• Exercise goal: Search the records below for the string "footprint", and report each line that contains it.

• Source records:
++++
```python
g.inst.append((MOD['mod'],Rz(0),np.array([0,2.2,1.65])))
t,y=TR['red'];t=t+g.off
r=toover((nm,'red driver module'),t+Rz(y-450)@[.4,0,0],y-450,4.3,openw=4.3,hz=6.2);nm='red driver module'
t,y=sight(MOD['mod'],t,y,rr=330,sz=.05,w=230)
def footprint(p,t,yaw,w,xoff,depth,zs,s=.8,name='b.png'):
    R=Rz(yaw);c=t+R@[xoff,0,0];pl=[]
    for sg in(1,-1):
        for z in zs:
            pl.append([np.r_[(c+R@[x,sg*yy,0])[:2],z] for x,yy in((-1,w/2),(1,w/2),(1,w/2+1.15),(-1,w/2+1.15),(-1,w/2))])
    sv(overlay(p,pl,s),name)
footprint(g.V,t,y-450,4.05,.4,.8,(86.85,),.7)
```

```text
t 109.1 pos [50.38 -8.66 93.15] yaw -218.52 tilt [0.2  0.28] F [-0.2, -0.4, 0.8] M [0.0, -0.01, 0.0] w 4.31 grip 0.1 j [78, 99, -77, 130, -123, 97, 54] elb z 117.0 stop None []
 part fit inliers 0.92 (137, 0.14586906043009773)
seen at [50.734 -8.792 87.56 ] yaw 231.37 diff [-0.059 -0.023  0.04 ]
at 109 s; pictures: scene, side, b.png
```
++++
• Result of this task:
def footprint(p,t,yaw,w,xoff,depth,zs,s=.8,name='b.png'):
footprint(g.V,t,y-450,4.05,.4,.8,(86.85,),.7)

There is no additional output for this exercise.